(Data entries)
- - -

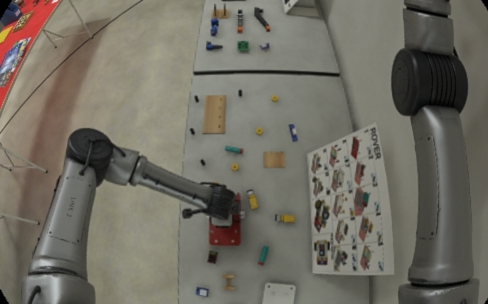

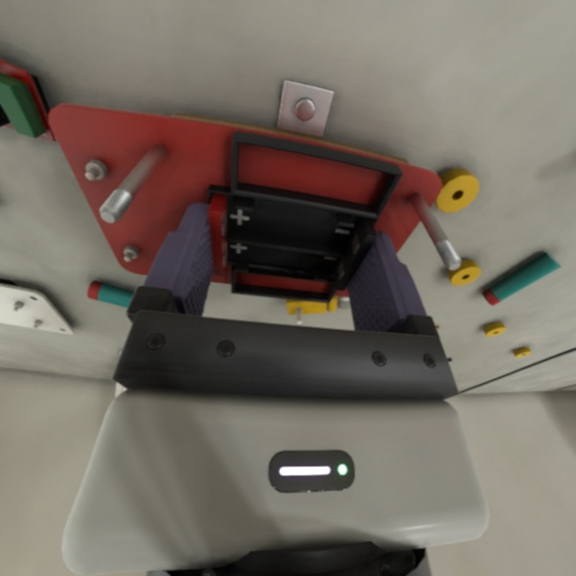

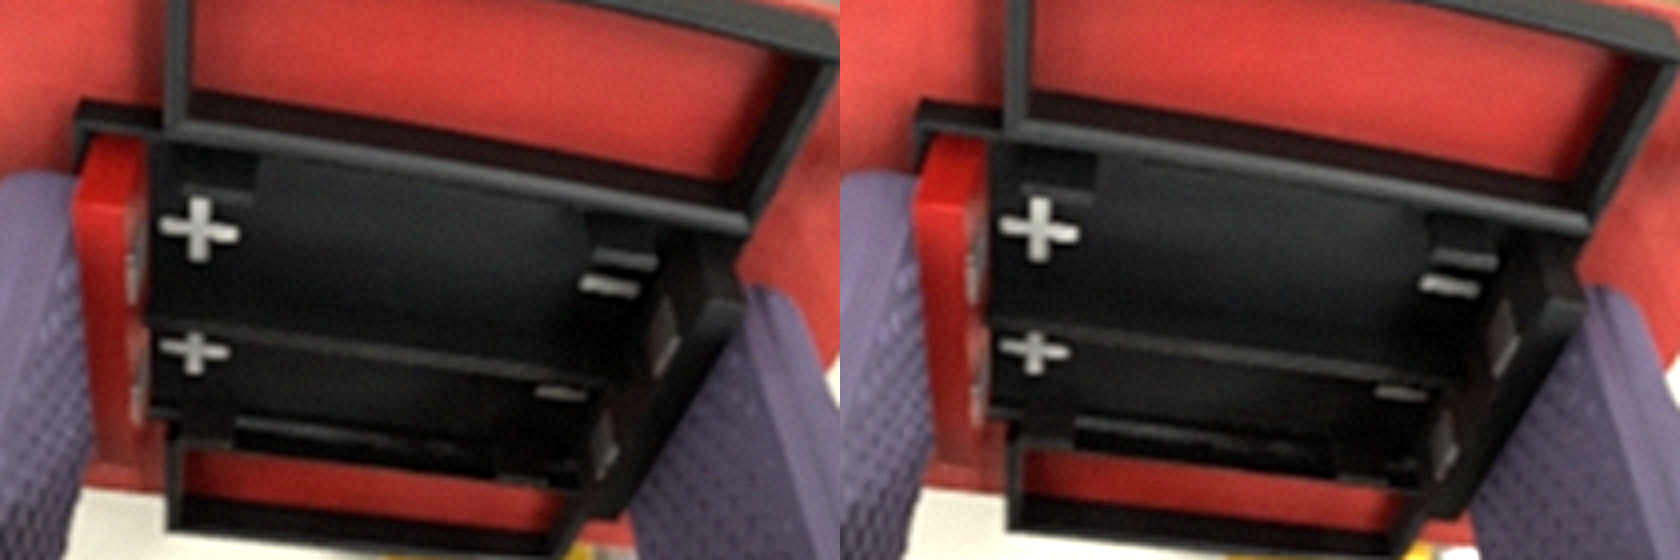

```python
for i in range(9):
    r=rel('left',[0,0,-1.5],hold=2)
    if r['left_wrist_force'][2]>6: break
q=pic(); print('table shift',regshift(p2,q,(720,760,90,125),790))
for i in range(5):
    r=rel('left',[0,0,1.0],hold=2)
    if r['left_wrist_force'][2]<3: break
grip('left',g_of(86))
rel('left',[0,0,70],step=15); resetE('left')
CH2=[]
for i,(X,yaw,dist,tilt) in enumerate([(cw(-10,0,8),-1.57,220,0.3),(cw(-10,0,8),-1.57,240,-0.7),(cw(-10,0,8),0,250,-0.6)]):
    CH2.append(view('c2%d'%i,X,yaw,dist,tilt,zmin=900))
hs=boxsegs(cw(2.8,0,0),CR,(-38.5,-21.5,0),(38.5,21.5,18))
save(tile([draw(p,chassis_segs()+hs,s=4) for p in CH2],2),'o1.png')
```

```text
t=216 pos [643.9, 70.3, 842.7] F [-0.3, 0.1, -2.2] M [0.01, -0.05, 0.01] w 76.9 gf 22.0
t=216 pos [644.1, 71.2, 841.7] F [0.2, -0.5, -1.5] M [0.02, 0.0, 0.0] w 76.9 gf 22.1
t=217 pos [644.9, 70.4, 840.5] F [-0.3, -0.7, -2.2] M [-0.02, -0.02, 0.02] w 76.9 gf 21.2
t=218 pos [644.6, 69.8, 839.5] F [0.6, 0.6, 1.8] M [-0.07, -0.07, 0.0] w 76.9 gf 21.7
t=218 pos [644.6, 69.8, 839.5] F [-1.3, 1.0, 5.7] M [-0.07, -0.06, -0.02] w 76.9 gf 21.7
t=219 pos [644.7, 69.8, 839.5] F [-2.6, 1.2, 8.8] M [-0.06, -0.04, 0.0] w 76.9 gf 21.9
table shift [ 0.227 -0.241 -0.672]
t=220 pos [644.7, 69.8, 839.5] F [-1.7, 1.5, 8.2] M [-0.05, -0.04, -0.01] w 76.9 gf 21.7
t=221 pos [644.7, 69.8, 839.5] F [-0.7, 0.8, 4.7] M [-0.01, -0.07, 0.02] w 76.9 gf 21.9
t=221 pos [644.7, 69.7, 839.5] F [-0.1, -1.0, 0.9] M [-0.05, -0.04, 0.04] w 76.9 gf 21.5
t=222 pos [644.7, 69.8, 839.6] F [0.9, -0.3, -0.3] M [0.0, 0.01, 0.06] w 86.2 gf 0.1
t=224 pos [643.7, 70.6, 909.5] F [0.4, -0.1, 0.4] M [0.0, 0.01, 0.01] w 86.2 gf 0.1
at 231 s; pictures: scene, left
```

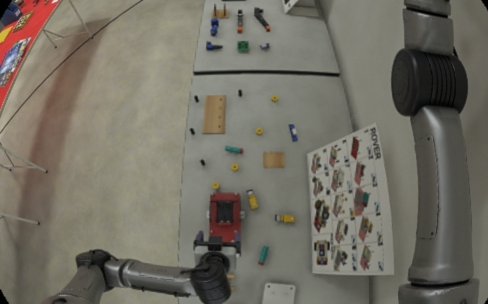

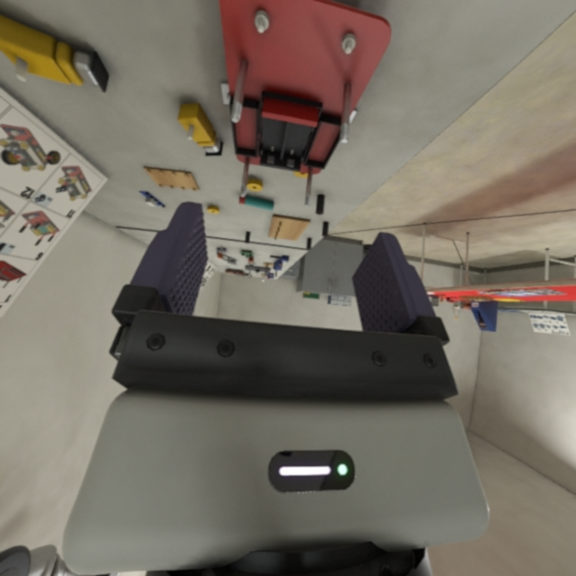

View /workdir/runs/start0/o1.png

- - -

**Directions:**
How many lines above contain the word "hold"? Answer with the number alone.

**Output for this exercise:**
2